Speciale per Africa ExPress
Davide Debernardi
Milano, 6 gennaio 2016

Può risultare pericoloso e difficile fare libera informazione in un paese come l’Angola posizionato al 123° posto su 180 considerati, nell’indice della libertà di stampa (World Press Freedom Index). Figuriamoci poi se l’obiettivo è la classe dirigente di un governo al potere da 37 anni. Ne sa qualcosa Rafael Marques de Morais, autore di “Diamanti di sangue. Corruzione e tortura nel Cuango” (edito in Italia da Edizioni Clandestine).

Il giornalista indipendente e attivista per i diritti umani, racconta nel suo libro quanto ha scoperto in due anni di dettagliate indagini sulla drammatica situazione dell’industria diamantifera angolana.

I comuni di Cuango e Xà-Muteba, nella provincia di Lunda Nord, sono la più importante area di estrazione di diamanti dell’Angola. Lì, su concessione governativa, operano diverse compagnie. Indagando in loco dove è stato più volte, Marques documenta attraverso precise testimonianze, la presenza di un vero e proprio regime di oppressione, violenza e sfruttamento, con omicidi e torture.

Rafael Marques

Il territorio ricco di diamanti è una zona franca, dove è impossibile sviluppare qualunque attività. Le terre vengono espropriate e l’unico sostentamento per la popolazione locale è dedicarsi all’attività estrattiva irregolare, cioè il garimpo.

La sopravvivenza quindi è legata al garimpo ed eventuali appropriazioni illegittime sono controllate da società private di sicurezza. Sono di fatto organizzazioni para-militari – conniventi con le imprese diamantifere, le autorità locali e il governo angolano – che si rendono protagoniste di abusi di potere e reati di sangue nei confronti di chi estrae illegalmente le pietre preziose. Con nomi, date, luoghi, Marques elenca 108 casi di percosse, abusi, lesioni e omicidi, portando alla luce un’angosciante realtà.

La vicenda giudiziaria del giornalista investigativo comincia quando in seguito alla pubblicazione del libro in Portogallo (nel 2011), viene accusato di diffamazione da parte di sette generali delle Forze Armate, citati con nome e cognome come comproprietari delle società private di sicurezza e quindi complici delle violazioni dei diritti umani.
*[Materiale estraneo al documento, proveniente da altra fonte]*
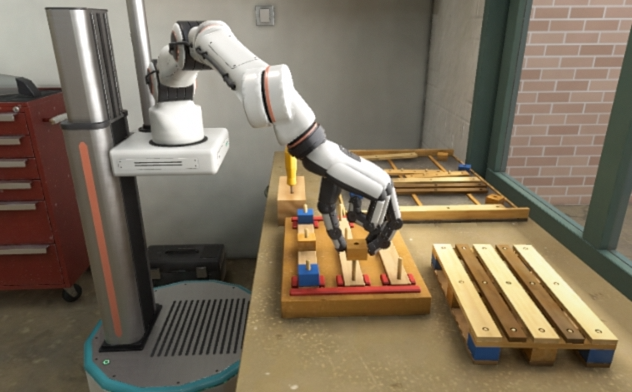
Dopo una prima denuncia sporta alla magistratura portoghese e rivelatasi inefficace, gli ufficiali si rivolgono al tribunale di Luanda e nel 2014 Marques si trova sotto processo con il rischio di una condanna a nove anni di reclusione e 1,2 milioni di dollari di ammenda.

Durante il processo davanti al tribunale, senza la presenza di stampa e pubblico, non mancano i colpi di scena. La procura, oltre alla diffamazione, vuole aggravare la posizione del giornalista e aggiunge altri 15 capi d’accusa, tra cui quello di aver provocato un danno alla reputazione internazionale del suo Paese.
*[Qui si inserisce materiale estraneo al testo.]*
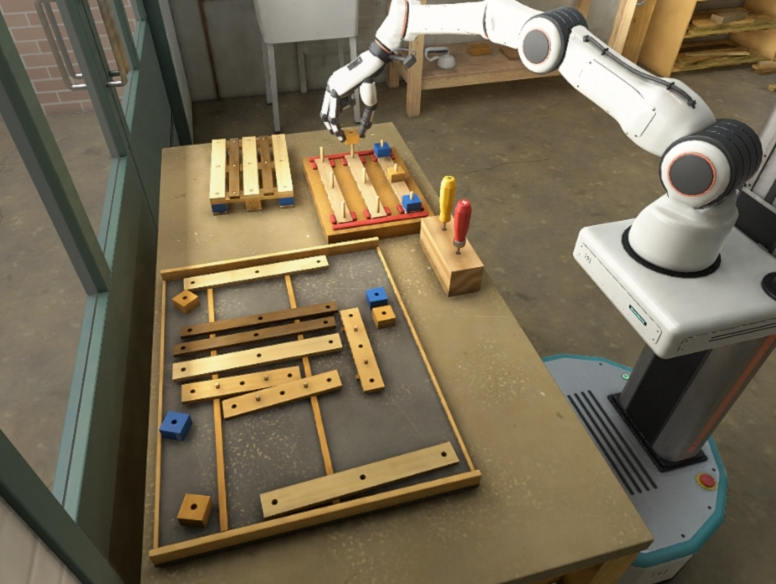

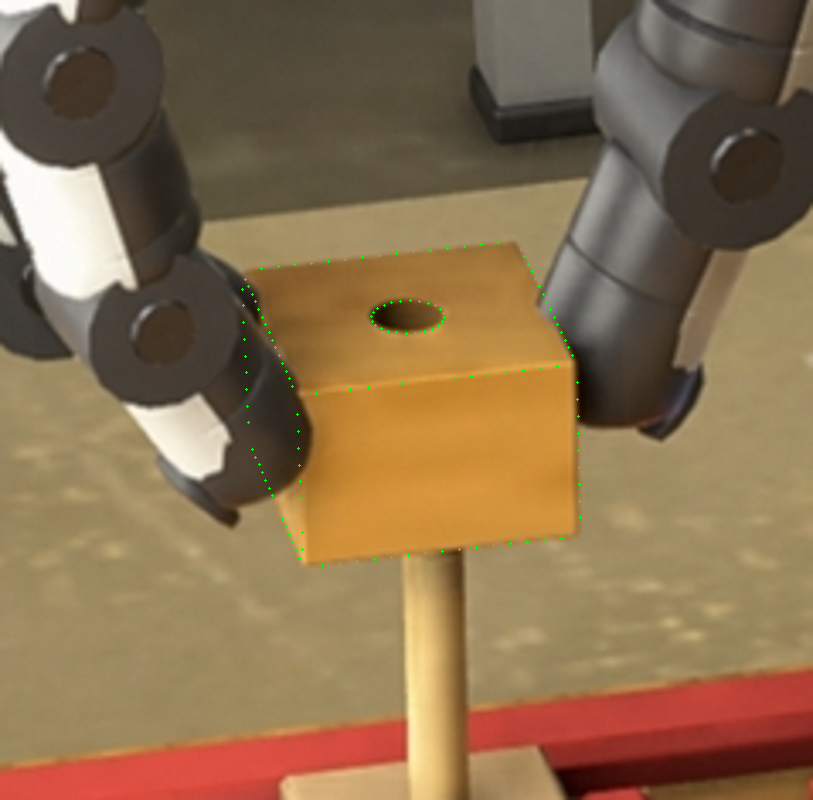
Alla fine la storia di Rafael Marques sembra concludersi positivamente. Infatti, l’imputato raggiunge un accordo stragiudiziale con i generali che lo hanno querelato. Riconosce che gli ufficiali non erano a conoscenza degli avvenimenti da lui descritti nel libro e loro ritirano le accuse. Ma non finisce qui. Nonostante il processo non abbia avuto seguito grazie all’intesa tra le parti, il giudice condanna Marques a sei mesi di reclusione per calunnia. Sostiene che non è riuscito a portare sufficienti prove dei fatti descritti. In più gli ordina di ritirare il libro dal mercato, non ripubblicarlo e non tradurlo (attualmente e disponibile solo dall’editore originario portoghese Tinta da China).

Marques non viene incarcerato, la sanzione è sospesa per due anni, ma rappresenta un chiaro avvertimento: mettere fine alle inchieste dei giornalisti. Nei prossimi due anni il giudice potrebbe richiamarlo a scontare la pena anche per comportamenti non necessariamente legati alla vicenda.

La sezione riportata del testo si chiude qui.